STEM Talent in Short Supply: Key Facts & Figures to Understand Massachusetts’ Technical Talent Shortage
June 14, 2022
The COVID-19 pandemic prompted greater public awareness of many things. It showed the importance of strong health systems and personnel to meet our healthcare needs—as well as the value of drug research in developing vaccines and life-saving therapies. We all also learned how software can revolutionize how we work, and usher in dramatic shifts like the transition to hybrid work models.
A common thread in these examples that you might have overlooked is a technically trained workforce equipped to provide the above necessities and luxuries. And the reality is that Massachusetts is nowhere near where we need to be to fill technical jobs that are in most demand—and what we will need in our future workforce. Without a more concerted effort by the governor, state legislature, and employers, the Commonwealth risks significant workforce challenges in the years ahead that will have damaging ripples throughout our economy.
The STEM Talent Shortage
At the heart of the issue, there is a significant gap between job seekers’ skills and the professional competencies needed in technically intensive roles. The skills that many of these more technical occupations require are developed through education and training in Science, Technology, Engineering, and Mathematics (STEM). While many associate STEM jobs with Information Technology (IT) and engineering professions, the term encompasses occupations across many industries, including drug developers, data analysts, medical professionals, and manufacturing technicians. The central problem is that employers in industries hiring for these positions struggle to find candidates with the necessary skills. Many of the Council’s member organizations cite recruiting for these positions as their number one challenge.

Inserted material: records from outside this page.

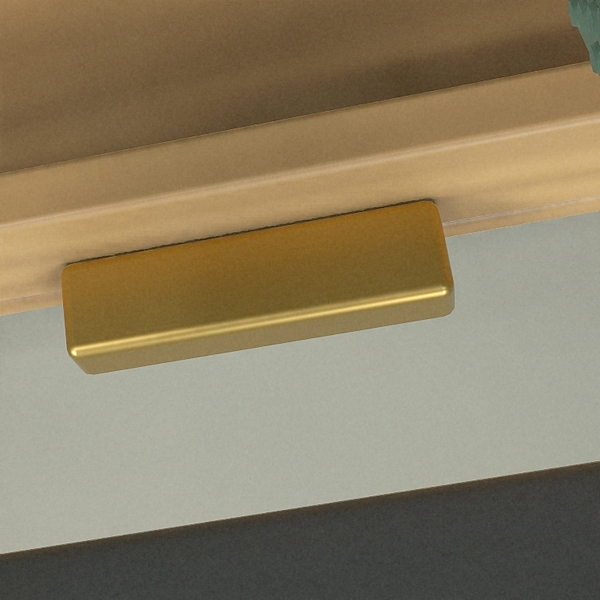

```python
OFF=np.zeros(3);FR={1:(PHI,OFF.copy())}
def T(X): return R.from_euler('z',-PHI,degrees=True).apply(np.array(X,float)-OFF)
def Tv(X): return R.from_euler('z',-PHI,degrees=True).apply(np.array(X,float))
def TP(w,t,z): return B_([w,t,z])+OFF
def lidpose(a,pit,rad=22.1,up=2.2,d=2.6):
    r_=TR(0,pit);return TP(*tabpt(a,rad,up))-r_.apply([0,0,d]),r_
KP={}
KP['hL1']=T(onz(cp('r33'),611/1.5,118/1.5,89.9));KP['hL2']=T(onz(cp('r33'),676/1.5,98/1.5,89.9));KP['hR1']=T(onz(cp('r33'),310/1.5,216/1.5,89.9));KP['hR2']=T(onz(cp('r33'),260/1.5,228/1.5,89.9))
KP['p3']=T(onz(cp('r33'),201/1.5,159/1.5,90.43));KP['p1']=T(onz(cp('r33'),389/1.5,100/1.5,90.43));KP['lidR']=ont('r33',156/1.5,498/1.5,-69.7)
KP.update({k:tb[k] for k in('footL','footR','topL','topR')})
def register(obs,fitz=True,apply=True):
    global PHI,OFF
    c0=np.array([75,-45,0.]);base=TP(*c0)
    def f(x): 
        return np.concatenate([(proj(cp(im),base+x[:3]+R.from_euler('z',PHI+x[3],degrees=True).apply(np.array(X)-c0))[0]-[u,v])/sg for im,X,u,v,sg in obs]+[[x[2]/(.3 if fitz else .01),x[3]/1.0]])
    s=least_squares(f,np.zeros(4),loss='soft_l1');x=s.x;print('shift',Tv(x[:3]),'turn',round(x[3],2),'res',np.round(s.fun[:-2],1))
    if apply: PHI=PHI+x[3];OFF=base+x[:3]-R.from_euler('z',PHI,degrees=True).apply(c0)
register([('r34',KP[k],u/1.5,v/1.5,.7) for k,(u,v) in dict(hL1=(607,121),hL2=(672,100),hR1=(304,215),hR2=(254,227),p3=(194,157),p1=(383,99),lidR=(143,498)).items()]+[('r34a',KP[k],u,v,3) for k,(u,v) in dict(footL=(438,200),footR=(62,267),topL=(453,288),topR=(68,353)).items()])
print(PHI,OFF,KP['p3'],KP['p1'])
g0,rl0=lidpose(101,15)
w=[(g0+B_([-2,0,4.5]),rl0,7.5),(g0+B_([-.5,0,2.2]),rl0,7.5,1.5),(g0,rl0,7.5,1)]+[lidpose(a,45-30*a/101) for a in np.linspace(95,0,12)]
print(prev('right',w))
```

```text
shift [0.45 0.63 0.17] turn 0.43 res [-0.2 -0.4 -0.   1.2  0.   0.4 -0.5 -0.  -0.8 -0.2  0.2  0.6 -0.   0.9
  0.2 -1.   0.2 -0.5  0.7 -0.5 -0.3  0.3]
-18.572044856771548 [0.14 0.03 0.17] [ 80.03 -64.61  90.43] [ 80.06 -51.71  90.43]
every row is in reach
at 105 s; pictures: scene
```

How Badly are Employers Itching for Technical Talent?
According to the Commonwealth Corporation, one of Massachusetts’ main workforce agencies, in-demand STEM jobs can take up to 70 days to be filled. Data from our Technology Workforce Dashboard indicates that on average there are approximately 33,750 monthly technology job postings in Massachusetts, but only ~5,400 monthly hires for the same positions. These figures reflect a yawning gulf between the number of qualified STEM workers in the market and what employers need. And the problem is projected to get worse. Council analysis of projections from the Executive Office of Labor and Workforce Development indicates that STEM jobs will grow by 7.2% through 2028, accounting for 40% of overall job growth over that timeframe.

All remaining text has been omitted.